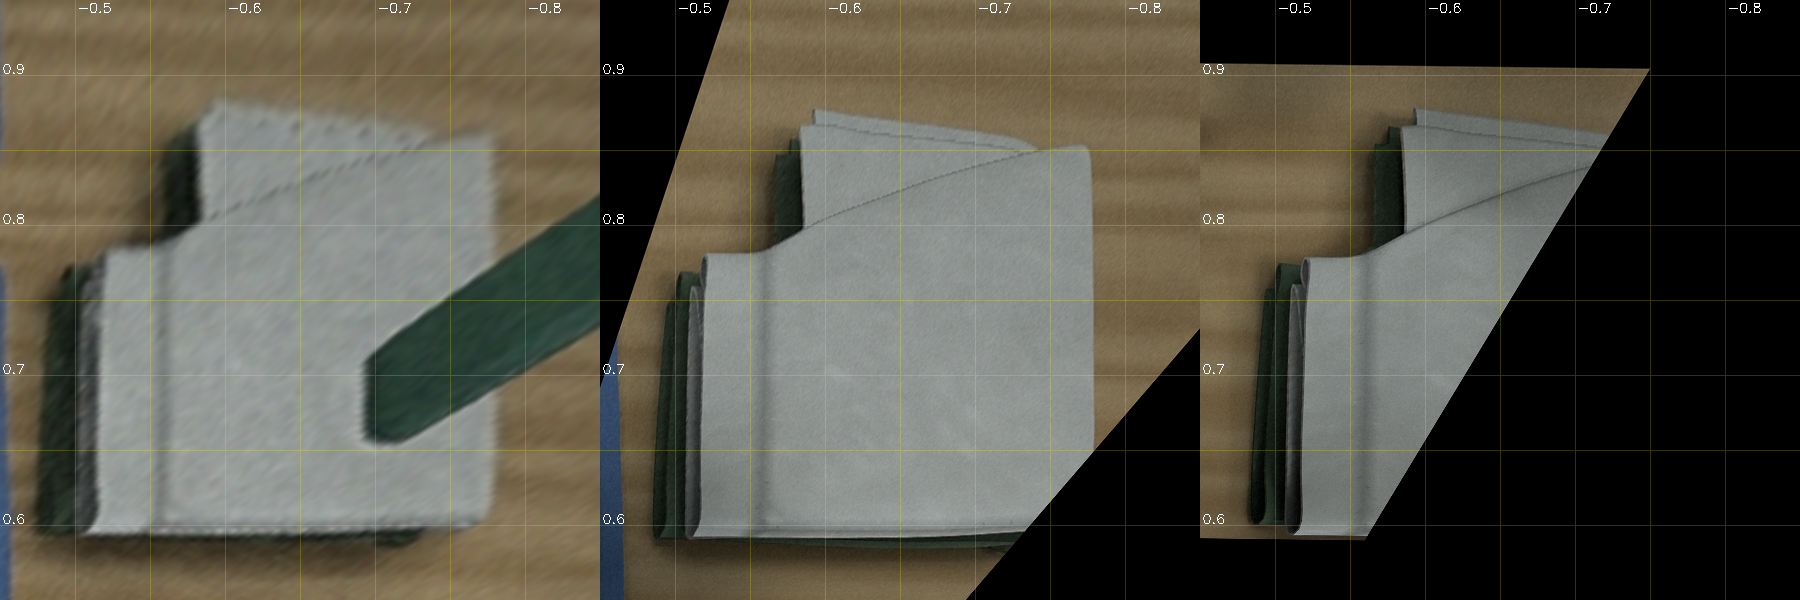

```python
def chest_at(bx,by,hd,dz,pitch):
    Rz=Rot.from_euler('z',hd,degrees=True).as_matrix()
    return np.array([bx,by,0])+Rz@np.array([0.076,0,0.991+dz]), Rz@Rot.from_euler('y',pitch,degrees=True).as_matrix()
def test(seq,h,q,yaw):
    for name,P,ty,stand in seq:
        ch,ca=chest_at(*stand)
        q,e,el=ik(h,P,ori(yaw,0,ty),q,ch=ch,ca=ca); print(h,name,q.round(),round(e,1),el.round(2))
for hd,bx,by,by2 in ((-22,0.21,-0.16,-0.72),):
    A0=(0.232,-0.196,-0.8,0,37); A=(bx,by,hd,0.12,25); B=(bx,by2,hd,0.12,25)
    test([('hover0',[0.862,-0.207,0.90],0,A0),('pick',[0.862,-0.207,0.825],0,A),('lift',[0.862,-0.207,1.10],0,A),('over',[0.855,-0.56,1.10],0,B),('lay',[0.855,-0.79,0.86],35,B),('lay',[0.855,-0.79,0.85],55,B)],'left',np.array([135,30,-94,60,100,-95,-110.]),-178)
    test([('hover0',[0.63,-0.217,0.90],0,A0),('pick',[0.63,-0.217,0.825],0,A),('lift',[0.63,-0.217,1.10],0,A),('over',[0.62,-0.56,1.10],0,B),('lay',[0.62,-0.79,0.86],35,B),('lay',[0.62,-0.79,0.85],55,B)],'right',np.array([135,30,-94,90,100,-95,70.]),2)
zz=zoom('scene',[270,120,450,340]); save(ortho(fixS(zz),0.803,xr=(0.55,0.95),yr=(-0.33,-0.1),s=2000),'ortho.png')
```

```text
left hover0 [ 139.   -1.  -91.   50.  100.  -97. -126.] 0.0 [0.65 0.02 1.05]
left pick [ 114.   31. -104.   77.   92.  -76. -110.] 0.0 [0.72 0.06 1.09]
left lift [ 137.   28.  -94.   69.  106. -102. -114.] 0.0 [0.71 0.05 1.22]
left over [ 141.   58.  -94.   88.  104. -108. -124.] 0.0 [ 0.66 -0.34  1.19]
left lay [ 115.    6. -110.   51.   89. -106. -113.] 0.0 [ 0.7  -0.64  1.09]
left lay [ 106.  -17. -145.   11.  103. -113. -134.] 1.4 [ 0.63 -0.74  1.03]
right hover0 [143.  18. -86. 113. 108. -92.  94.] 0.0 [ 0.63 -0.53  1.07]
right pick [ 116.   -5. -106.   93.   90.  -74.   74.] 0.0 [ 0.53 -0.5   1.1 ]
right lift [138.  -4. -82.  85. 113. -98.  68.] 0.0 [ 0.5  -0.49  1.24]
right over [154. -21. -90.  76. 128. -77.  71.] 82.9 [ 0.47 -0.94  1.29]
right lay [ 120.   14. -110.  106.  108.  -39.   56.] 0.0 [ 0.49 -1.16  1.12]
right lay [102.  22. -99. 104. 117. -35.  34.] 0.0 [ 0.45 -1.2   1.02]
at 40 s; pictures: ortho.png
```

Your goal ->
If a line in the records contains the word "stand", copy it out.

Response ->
    for name,P,ty,stand in seq:
        ch,ca=chest_at(*stand)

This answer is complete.